By their nature, forward-looking statements are based upon a number of estimates and assumptions that, whilst considered reasonable by the Directors and Vedanta Resources plc, are inherently subject to significant business, economic and competitive uncertainties and contingencies. Known and unknown factors could cause actual results to differ materially from those indicated, expressed or implied in such forward-looking statements. Forward-looking statements are not guarantees of future performance. Any forward-looking statements in this announcement reflect the Directors' and Vedanta Resources plc's current view with respect to future events and are subject to certain risks relating to future events and other risks, uncertainties and assumptions. The forward-looking statements contained in this announcement speak only as at the date of this announcement.
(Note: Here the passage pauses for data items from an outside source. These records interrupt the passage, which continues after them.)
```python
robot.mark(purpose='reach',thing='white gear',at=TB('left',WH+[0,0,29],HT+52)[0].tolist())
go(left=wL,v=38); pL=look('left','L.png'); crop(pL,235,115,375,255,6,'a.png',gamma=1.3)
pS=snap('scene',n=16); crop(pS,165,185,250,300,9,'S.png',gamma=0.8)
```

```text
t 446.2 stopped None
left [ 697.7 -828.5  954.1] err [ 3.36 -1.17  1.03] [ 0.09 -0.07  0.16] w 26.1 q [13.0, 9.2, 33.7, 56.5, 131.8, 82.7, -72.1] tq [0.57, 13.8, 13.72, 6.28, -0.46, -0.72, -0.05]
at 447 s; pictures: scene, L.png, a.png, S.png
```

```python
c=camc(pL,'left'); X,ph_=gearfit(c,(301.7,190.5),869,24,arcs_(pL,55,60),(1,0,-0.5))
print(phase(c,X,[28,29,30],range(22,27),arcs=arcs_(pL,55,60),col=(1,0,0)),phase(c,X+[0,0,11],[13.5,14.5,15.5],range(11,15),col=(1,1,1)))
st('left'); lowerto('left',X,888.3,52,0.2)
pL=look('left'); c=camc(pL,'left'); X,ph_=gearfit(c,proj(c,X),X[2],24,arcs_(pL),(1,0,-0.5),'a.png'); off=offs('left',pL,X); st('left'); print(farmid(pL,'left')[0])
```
The Directors and Vedanta Resources plc disclaim any obligation or undertaking to release publicly any updates or revisions to any forward-looking statements contained in this announcement to reflect any change in their expectations or any change in events, conditions or circumstances on which such statements are based unless required to do so by applicable law, the UK Prospectus Rules, the UK Listing Rules, the UK Disclosure Guidance and Transparency Rules of the FCA and the Market Abuse Regulation (EU) No. 596/2014 . You are cautioned against placing undue reliance on any forward-looking statement in this announcement.
Lazard & Co., Limited, which is authorised and regulated by the FCA in the United Kingdom, is solely providing sponsor services (as such term is defined in the FCA Glossary) to Vedanta Resources plc in connection with the Transaction and will not be responsible to anyone other than Vedanta Resources plc for providing the protections afforded to its clients or for providing advice in connection with the Transaction. Neither Lazard & Co., Limited nor any of its affiliates owes or accepts any duty, liability or responsibility whatsoever (whether direct or indirect, whether in contract, in tort, under statute or otherwise) to any person who is not a client of Lazard & Co., Limited in connection with this document, any statement contained herein, the Transaction or otherwise.
A copy of the Circular when published will be available from the registered office of Vedanta Resources plc and on Vedanta Resources plc's website at www.vedantaresources.com. Neither the content of Vedanta Resources plc's website nor any website accessible by hyperlinks on Vedanta Resources plc's website is incorporated in, or forms part of, this announcement.